How they see us: A hapless mediator in Gaza
Is U.S. Secretary of State John Kerry “an alien who just disembarked his spaceship in the Middle East”? asked Barak Ravid in Ha’aretz (Israel). His attempt at mediating a cease-fire in Gaza “raises serious doubts over his judgment.” Israel had already endorsed an Egyptian cease-fire proposal, so when Kerry arrived in the Middle East last week, his task was to persuade Hamas to sign on as well. Instead, he tore it up and presented a new draft to the Israeli cabinet that contained the entire Hamas wish list: an unconditional Israeli cease-fire, the lifting of the blockade, no more targeting of Hamas tunnels leading into Israel, and no disarming of Hamas. Such a plan would reward the Islamist group for launching thousands of rockets at Israel and trash the credibility of Palestinian Authority President Mahmoud Abbas, who has pursued a peaceful solution to the Israeli-Palestinian conflict.
This was nothing less than “a betrayal” of Israel, said David Horovitz in The Times of Israel (Israel). The entire Israeli cabinet, right-wing and left-wing members alike, reacted with “horrified rejection” and leaked their impressions of Kerry to theIsraeli press, calling him “amateurish, incompetent, incapable of understanding the material he is dealing with—in short, a blithering fool.” After that debacle, Kerry snubbed Israeli, Egyptian, and Palestinian Authority input and jetted off to a meeting with Hamas’s friends, Turkey and Qatar. “Jerusalem now regards him as duplicitous and dangerous.”
The Palestinian Authority doesn’t trust Kerry, either, said Adli Sadiq in Al-Hayat al-Jadidah (West Bank). The “failed and hated mediator” came to negotiate a cease-fire only after it was reported that an Israeli soldier had been captured. The deaths of hundreds of Palestinian civilians, including scores of children, apparently failed to move him. When he did arrive, he talked to Hamas allies instead of Abbas’s Fatah movement and the elected Palestinian leadership. From now on, Palestinians just might “refuse to listen” to the secretary of state.

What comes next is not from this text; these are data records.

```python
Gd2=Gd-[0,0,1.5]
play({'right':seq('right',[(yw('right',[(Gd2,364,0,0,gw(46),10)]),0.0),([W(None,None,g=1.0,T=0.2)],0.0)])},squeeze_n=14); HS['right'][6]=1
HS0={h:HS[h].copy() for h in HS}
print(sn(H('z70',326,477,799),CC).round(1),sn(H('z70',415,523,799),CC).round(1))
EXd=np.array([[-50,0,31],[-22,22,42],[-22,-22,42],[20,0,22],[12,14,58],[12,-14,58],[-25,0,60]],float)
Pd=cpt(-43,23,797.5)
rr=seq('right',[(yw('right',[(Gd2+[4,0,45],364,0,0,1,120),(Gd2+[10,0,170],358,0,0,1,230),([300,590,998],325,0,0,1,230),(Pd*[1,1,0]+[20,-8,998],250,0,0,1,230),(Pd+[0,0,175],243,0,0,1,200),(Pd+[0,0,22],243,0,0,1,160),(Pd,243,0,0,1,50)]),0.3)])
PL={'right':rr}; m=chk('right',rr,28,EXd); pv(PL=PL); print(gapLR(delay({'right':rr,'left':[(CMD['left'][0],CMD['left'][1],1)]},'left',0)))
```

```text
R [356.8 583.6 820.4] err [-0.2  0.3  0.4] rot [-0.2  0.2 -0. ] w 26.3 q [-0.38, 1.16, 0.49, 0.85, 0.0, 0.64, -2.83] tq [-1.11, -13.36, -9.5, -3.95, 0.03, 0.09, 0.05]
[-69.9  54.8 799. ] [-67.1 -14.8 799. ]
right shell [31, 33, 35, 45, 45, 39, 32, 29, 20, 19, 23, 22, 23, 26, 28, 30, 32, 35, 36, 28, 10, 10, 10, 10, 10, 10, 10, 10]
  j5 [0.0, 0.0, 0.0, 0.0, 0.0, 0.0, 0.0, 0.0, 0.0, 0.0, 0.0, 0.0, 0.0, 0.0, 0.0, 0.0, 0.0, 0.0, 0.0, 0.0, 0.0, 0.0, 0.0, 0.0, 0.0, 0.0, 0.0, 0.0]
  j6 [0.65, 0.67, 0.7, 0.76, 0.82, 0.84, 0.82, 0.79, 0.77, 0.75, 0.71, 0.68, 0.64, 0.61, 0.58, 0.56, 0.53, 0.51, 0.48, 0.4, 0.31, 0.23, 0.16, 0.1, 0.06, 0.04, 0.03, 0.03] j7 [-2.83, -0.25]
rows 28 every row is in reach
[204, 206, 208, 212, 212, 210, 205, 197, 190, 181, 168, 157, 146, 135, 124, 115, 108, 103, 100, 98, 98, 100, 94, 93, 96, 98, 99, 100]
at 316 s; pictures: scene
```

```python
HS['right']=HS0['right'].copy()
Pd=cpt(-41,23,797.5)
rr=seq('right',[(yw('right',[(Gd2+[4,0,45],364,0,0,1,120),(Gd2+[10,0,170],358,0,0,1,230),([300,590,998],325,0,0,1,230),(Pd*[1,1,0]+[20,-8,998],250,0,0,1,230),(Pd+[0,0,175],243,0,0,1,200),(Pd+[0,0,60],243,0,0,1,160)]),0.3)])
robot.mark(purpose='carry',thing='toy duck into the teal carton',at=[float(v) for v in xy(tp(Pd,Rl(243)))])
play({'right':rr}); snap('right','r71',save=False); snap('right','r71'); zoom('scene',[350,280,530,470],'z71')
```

Don’t blame Kerry, said Samir Atallah in Asharq Al-Awsat (U.K.). He’s just the foreign-policy face of a weak U.S. administration. Barack Obama is “a president who never stops going back on his words.” His position on Gaza has changed multiple times, “demonstrating America’s confused vision and weak foreign policy.” No wonder nobody respects U.S. diplomats anymore, said Muhammad al-Mihmid in Akhbar al-Khaleej (Bahrain). Last week Egyptian authorities, “in a brave precedent,” subjected Kerry and his aides to a security screening before allowing them to meet with Egyptian President Abdel-Fattah el-Sissi. With that, Kerry has “become a laughingstock,” and so has the U.S.
August 8, 2014, THE WEEK
THE WEEK describes itself as "The best of U.S. and International Media" and generally presents all sides of an issue. I was shocked to read this article in this week's issue.